In fact, India’s current approach towards China was established by Prime Minister Rajiv Gandhi (of the Congress Party) during his 1988 visit to China which ended the estrangement between the Asian giants that had set-in in the aftermath of the 1962 Sino–Indian War. During Gandhi’s visit, the Chinese leader Deng Xiaoping observed that an “‘Asia-Pacific Century’ will arrive only after China, India and other countries of this region become developed.”2 In other words, the two leaders decided to begin the process of economic engagement while leaving the more contentious issues (including the border issue) for the future.
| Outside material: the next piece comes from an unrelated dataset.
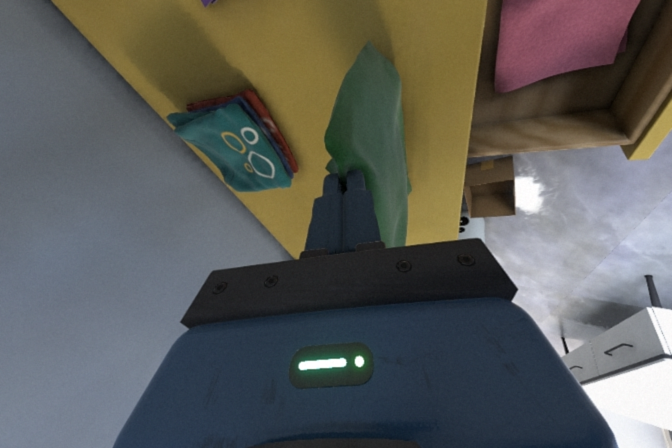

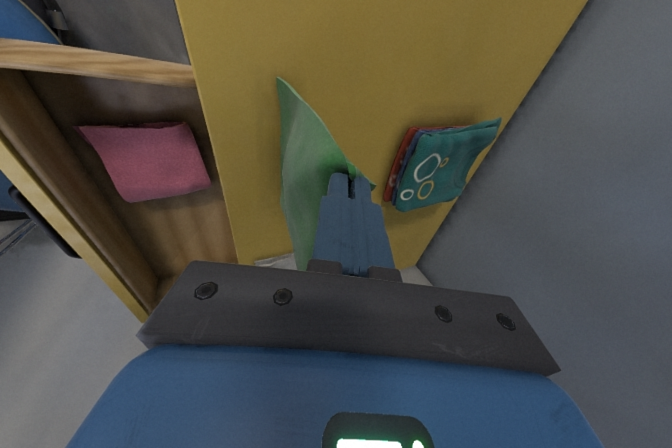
This pragmatic approach towards China has been followed by governments from across the political spectrum in India over the past three decades or so.3 Furthermore, this chapter demonstrates that while maintaining overall political stability in Sino–Indian relations and promoting economic cooperation, the governments of the outgoing Prime Minister Singh (UPA-1 and UPA-2) also began the process of military modernisation to address India’s growing gap with China. There has been no radical departure under Prime Minister Modi who has built on the policies of his predecessor.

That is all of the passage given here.